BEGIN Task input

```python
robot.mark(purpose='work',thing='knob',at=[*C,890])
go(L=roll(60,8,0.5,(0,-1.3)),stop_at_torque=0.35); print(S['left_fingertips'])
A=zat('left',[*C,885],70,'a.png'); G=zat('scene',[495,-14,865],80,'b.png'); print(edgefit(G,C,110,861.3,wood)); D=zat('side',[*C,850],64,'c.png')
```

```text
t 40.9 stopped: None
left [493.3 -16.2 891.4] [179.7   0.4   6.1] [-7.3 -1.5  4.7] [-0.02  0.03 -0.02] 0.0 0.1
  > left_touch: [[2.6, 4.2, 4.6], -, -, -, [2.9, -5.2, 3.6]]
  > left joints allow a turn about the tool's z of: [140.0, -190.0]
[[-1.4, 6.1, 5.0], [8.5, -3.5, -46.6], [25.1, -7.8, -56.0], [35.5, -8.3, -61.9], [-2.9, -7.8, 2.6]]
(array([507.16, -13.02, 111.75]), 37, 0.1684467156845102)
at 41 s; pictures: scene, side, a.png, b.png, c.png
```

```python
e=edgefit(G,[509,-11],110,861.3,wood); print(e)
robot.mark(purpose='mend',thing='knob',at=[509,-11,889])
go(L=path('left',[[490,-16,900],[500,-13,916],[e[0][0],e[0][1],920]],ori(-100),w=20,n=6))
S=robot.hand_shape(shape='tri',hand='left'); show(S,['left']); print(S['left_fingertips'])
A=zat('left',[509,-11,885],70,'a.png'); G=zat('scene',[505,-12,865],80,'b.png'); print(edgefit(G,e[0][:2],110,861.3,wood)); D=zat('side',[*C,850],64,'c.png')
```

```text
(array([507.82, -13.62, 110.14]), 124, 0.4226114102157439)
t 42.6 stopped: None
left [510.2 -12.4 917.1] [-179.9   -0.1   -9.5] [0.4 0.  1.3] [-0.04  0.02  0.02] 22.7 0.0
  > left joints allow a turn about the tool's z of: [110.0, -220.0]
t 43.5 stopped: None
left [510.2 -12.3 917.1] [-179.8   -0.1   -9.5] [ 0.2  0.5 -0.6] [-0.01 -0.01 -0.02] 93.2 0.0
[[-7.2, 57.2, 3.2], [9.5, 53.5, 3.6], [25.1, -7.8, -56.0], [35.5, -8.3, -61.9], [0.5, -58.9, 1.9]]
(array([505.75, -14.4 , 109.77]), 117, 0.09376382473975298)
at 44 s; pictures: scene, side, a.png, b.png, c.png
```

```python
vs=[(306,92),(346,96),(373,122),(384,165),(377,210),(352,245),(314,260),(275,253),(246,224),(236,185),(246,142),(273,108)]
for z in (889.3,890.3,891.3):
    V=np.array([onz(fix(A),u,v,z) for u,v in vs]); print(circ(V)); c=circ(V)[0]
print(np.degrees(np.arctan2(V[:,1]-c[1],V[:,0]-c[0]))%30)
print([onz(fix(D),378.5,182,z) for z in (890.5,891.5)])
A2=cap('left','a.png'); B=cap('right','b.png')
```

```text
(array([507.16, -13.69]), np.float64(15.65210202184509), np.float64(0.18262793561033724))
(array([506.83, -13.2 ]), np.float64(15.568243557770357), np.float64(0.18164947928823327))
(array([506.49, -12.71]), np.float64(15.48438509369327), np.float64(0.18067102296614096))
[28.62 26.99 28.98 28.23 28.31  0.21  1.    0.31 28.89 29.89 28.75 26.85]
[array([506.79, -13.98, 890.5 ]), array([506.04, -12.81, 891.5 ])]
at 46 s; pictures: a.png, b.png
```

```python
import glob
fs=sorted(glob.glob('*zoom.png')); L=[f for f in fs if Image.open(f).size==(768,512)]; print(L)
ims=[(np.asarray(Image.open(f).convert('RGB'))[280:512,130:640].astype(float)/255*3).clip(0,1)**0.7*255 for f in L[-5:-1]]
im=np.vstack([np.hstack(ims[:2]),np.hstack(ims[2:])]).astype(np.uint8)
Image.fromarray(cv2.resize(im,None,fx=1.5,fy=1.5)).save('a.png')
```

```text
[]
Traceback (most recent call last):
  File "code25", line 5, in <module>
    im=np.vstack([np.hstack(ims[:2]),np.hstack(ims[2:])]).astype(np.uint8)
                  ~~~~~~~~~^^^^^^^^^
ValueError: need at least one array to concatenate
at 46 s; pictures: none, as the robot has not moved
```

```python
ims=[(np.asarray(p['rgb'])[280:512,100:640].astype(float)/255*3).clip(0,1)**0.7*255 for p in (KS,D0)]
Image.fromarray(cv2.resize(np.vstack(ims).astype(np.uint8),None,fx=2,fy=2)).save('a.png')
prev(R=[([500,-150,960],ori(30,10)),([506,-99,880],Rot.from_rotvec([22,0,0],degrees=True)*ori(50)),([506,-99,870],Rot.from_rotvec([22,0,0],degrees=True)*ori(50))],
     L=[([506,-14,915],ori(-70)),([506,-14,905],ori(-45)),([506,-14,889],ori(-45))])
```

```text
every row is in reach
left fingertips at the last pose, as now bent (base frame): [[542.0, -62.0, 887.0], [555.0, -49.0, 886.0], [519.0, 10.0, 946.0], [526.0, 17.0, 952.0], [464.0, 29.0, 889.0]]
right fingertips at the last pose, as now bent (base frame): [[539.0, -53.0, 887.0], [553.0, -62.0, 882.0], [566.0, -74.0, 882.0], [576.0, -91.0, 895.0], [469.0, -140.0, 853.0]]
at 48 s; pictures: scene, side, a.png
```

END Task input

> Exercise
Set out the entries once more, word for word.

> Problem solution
```python
robot.mark(purpose='work',thing='knob',at=[*C,890])
go(L=roll(60,8,0.5,(0,-1.3)),stop_at_torque=0.35); print(S['left_fingertips'])
A=zat('left',[*C,885],70,'a.png'); G=zat('scene',[495,-14,865],80,'b.png'); print(edgefit(G,C,110,861.3,wood)); D=zat('side',[*C,850],64,'c.png')
```

```text
t 40.9 stopped: None
left [493.3 -16.2 891.4] [179.7   0.4   6.1] [-7.3 -1.5  4.7] [-0.02  0.03 -0.02] 0.0 0.1
  > left_touch: [[2.6, 4.2, 4.6], -, -, -, [2.9, -5.2, 3.6]]
  > left joints allow a turn about the tool's z of: [140.0, -190.0]
[[-1.4, 6.1, 5.0], [8.5, -3.5, -46.6], [25.1, -7.8, -56.0], [35.5, -8.3, -61.9], [-2.9, -7.8, 2.6]]
(array([507.16, -13.02, 111.75]), 37, 0.1684467156845102)
at 41 s; pictures: scene, side, a.png, b.png, c.png
```

```python
e=edgefit(G,[509,-11],110,861.3,wood); print(e)
robot.mark(purpose='mend',thing='knob',at=[509,-11,889])
go(L=path('left',[[490,-16,900],[500,-13,916],[e[0][0],e[0][1],920]],ori(-100),w=20,n=6))
S=robot.hand_shape(shape='tri',hand='left'); show(S,['left']); print(S['left_fingertips'])
A=zat('left',[509,-11,885],70,'a.png'); G=zat('scene',[505,-12,865],80,'b.png'); print(edgefit(G,e[0][:2],110,861.3,wood)); D=zat('side',[*C,850],64,'c.png')
```

```text
(array([507.82, -13.62, 110.14]), 124, 0.4226114102157439)
t 42.6 stopped: None
left [510.2 -12.4 917.1] [-179.9   -0.1   -9.5] [0.4 0.  1.3] [-0.04  0.02  0.02] 22.7 0.0
  > left joints allow a turn about the tool's z of: [110.0, -220.0]
t 43.5 stopped: None
left [510.2 -12.3 917.1] [-179.8   -0.1   -9.5] [ 0.2  0.5 -0.6] [-0.01 -0.01 -0.02] 93.2 0.0
[[-7.2, 57.2, 3.2], [9.5, 53.5, 3.6], [25.1, -7.8, -56.0], [35.5, -8.3, -61.9], [0.5, -58.9, 1.9]]
(array([505.75, -14.4 , 109.77]), 117, 0.09376382473975298)
at 44 s; pictures: scene, side, a.png, b.png, c.png
```

```python
vs=[(306,92),(346,96),(373,122),(384,165),(377,210),(352,245),(314,260),(275,253),(246,224),(236,185),(246,142),(273,108)]
for z in (889.3,890.3,891.3):
    V=np.array([onz(fix(A),u,v,z) for u,v in vs]); print(circ(V)); c=circ(V)[0]
print(np.degrees(np.arctan2(V[:,1]-c[1],V[:,0]-c[0]))%30)
print([onz(fix(D),378.5,182,z) for z in (890.5,891.5)])
A2=cap('left','a.png'); B=cap('right','b.png')
```

```text
(array([507.16, -13.69]), np.float64(15.65210202184509), np.float64(0.18262793561033724))
(array([506.83, -13.2 ]), np.float64(15.568243557770357), np.float64(0.18164947928823327))
(array([506.49, -12.71]), np.float64(15.48438509369327), np.float64(0.18067102296614096))
[28.62 26.99 28.98 28.23 28.31  0.21  1.    0.31 28.89 29.89 28.75 26.85]
[array([506.79, -13.98, 890.5 ]), array([506.04, -12.81, 891.5 ])]
at 46 s; pictures: a.png, b.png
```

```python
import glob
fs=sorted(glob.glob('*zoom.png')); L=[f for f in fs if Image.open(f).size==(768,512)]; print(L)
ims=[(np.asarray(Image.open(f).convert('RGB'))[280:512,130:640].astype(float)/255*3).clip(0,1)**0.7*255 for f in L[-5:-1]]
im=np.vstack([np.hstack(ims[:2]),np.hstack(ims[2:])]).astype(np.uint8)
Image.fromarray(cv2.resize(im,None,fx=1.5,fy=1.5)).save('a.png')
```

```text
[]
Traceback (most recent call last):
  File "code25", line 5, in <module>
    im=np.vstack([np.hstack(ims[:2]),np.hstack(ims[2:])]).astype(np.uint8)
                  ~~~~~~~~~^^^^^^^^^
ValueError: need at least one array to concatenate
at 46 s; pictures: none, as the robot has not moved
```

```python
ims=[(np.asarray(p['rgb'])[280:512,100:640].astype(float)/255*3).clip(0,1)**0.7*255 for p in (KS,D0)]
Image.fromarray(cv2.resize(np.vstack(ims).astype(np.uint8),None,fx=2,fy=2)).save('a.png')
prev(R=[([500,-150,960],ori(30,10)),([506,-99,880],Rot.from_rotvec([22,0,0],degrees=True)*ori(50)),([506,-99,870],Rot.from_rotvec([22,0,0],degrees=True)*ori(50))],
     L=[([506,-14,915],ori(-70)),([506,-14,905],ori(-45)),([506,-14,889],ori(-45))])
```

```text
every row is in reach
left fingertips at the last pose, as now bent (base frame): [[542.0, -62.0, 887.0], [555.0, -49.0, 886.0], [519.0, 10.0, 946.0], [526.0, 17.0, 952.0], [464.0, 29.0, 889.0]]
right fingertips at the last pose, as now bent (base frame): [[539.0, -53.0, 887.0], [553.0, -62.0, 882.0], [566.0, -74.0, 882.0], [576.0, -91.0, 895.0], [469.0, -140.0, 853.0]]
at 48 s; pictures: scene, side, a.png
```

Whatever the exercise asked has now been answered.